L’accettazione del trattamento di fine rapporto non implica il mutuo consenso al licenziamento

La mera inerzia del lavoratore non è di per sé sufficiente a far ritenere una risoluzione del rapporto per mutuo consenso: affinché possa configurarsi una tale risoluzione è invece necessario che sia accertata, sulla base di ulteriori e significative circostanze, una chiara e certa volontà comune di porre fine ad ogni rapporto lavorativo.

Peraltro, grava sul datore di lavoro, che eccepisca la risoluzione per mutuo consenso, l’onere di provare le circostanze da cui ricavare la volontà chiara e certa delle parti di far cessare definitivamente il rapporto di lavoro.

Per aversi tacito mutuo consenso inteso a risolvere o, comunque, a non proseguire il rapporto di lavoro non basta il mero decorso del tempo fra il licenziamento (o la scadenza d’un termine illegittimamente apposto) e la relativa impugnazione giudiziale, ma è necessario il concorso di ulteriori e significative circostanze della cui allegazione e prova è gravato il datore di lavoro (ovvero la parte che eccepisce un tacito mutuo consenso).

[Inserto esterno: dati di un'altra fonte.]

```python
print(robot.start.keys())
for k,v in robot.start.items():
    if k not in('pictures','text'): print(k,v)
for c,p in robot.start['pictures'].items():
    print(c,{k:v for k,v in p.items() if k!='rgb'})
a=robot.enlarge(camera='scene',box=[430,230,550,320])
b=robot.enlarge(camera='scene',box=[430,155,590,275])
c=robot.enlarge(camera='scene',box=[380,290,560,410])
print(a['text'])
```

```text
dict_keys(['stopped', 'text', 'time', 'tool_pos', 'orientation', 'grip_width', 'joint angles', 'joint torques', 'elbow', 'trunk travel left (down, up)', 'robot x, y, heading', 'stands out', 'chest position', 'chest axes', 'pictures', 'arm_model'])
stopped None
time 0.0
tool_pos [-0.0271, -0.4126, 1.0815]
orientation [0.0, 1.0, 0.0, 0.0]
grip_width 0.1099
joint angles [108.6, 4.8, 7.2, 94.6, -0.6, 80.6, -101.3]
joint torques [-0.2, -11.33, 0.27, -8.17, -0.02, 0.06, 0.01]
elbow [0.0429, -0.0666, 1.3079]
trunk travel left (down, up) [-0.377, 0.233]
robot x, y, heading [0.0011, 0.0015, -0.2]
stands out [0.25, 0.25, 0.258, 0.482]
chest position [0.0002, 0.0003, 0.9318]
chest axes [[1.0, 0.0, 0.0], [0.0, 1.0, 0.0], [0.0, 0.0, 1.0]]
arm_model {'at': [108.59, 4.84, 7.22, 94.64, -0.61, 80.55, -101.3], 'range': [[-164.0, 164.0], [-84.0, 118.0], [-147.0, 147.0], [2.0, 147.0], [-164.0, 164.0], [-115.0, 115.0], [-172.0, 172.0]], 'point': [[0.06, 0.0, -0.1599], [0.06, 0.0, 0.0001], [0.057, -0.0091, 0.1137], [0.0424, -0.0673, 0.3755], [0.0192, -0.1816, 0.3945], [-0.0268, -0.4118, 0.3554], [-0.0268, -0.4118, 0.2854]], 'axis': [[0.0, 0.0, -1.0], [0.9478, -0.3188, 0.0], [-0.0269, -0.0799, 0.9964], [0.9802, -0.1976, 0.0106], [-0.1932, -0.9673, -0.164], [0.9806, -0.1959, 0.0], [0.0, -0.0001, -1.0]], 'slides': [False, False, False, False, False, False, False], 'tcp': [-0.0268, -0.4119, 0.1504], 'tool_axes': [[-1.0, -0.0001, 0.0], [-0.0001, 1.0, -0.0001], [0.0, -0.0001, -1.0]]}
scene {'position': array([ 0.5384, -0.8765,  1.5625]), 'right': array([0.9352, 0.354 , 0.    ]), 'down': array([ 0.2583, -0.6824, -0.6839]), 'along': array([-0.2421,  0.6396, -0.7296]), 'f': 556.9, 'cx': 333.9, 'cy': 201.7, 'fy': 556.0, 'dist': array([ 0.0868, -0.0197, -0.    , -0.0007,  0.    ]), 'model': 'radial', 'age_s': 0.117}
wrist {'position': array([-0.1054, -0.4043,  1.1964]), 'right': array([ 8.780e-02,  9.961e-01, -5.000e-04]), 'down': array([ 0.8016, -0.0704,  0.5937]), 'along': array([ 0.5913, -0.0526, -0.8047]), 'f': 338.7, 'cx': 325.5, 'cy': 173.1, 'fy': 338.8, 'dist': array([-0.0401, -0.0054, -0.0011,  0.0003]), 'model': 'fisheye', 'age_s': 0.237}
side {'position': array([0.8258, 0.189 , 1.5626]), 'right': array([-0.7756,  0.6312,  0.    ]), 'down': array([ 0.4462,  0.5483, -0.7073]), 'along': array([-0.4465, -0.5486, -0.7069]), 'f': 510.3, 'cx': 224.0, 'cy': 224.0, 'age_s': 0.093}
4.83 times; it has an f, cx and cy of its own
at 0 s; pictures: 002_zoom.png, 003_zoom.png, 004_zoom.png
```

Ora, non è indicativa d’un intento risolutorio la condotta di chi sia stato costretto ad occuparsi o comunque a cercare un’occupazione dopo aver perso il lavoro per cause diverse dalle dimissioni o abbia accettato il pagamento del TFR, trattandosi di comportamenti non interpretabili, per assoluto difetto di concludenza, come tacita dichiarazione di rinunzia al diritto.

Infatti nelle more della preparazione di un ricorso e di conclusione del relativo giudizio, il lavoratore ha pur sempre l'esigenza e l'urgenza di cercare o assicurare una fonte di sostentamento a sé ed alla propria famiglia.

Questo, in sintesi, il principio giuridico enunciato dai giudici della Corte di cassazione nella sentenza 22489/2016.